An Post respond to union report claiming a €17m hole in finances

Postmaster Tony Wall (left) and Irish Postmasters’ Union General Secretary Ned O’Hara (right) back the recommendations of the report that Government introduce a PSO levy to maintain the Post Office Network. Picture: Conor Healy / Picture it Photography
An Post has responded to a report from the Irish Postmasters Union, claiming the network will collapse unless the State acts quickly.
The report, which was published by Grant Thornton and commissioned by the union has recommended an annual Public Service Obligation (PSO) of €17m for the post office network. It states that urgent government investment is needed, as it provides "a multi-fold economic and social return to communities, far in excess of the PSO requirement."
The report warns that action is needed as soon as possible as the network "faces significant levels of unrestrained closures by the end of 2021".

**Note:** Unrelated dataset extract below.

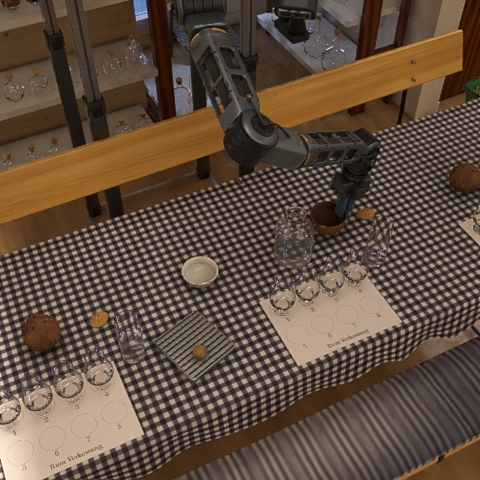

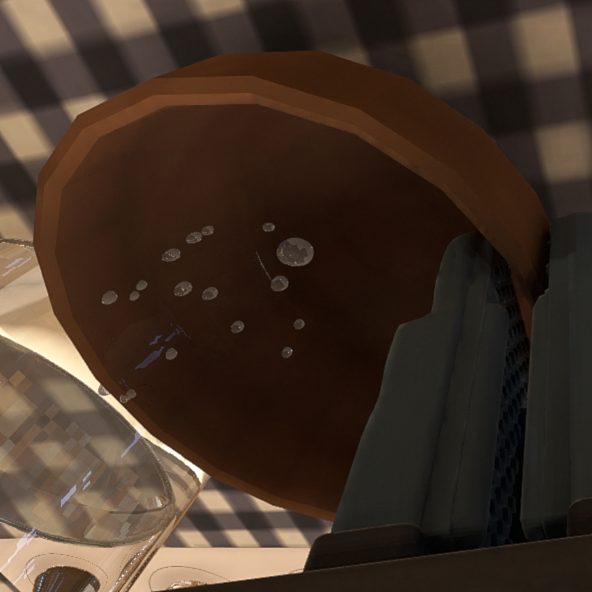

"Many local Post Offices, large and small, urban and rural, will likely be forced to close if the financial conditions under which they operate do not change in the short-term," it said.
The report forecasts average losses of €19,181, which it says will impact all post offices in the country.
Grant Thornton has recommended that the Government implement the Public Service Obligation model, which would raise €17m to compensate for the projected shortfall from 2021 onwards.
This model is already in place in the UK, France, Spain, Belgium, Italy, Finland and Poland. It would see services traditionally delivered by the network to be delivered by an 'online first' approach and a reduction in mails business.
The review stressed the importance of the Post Office network, describing it as a "highly valuable national asset which contributes far more to the economy than the cost of the PSO."
Almost 30% of the population use the Post Office every week, including the distribution of €4.6 billion of social welfare related cash. It provides spin-off support to other local businesses as well as providing services for people who are financially or socially excluded.
Though it is difficult to measure the social value of the service, the British model of calculating social contribution finds the Irish Post Office Network worth €334-€776 million annually.
The Covid-19 pandemic has also created difficulties for the company, with a 25% reduction in transactions in August 2020 compared to the same period last year.
President of the IPU Sean Martin said no further review is needed. "We do not have time to delay and do not need further evidence. The level of closures next year is potentially so significant as to mean a collapse of the Irish Post Office Network as we know it.”
In a statement in response, An Post said that the Post Office network and the delivery network are "performing very well" through the Covid-19 pandemic.
The group acknowledged the higher level of footfall in post offices due to the double social welfare payment schedules during the crisis and said they are working with Government to restore these.
They wrote that any subsidies for independent postmasters are an issue between the Government and the postmasters.
An Post say that while the pandemic will cost "a significant amount", the company's "strong balance sheet" will fund the network.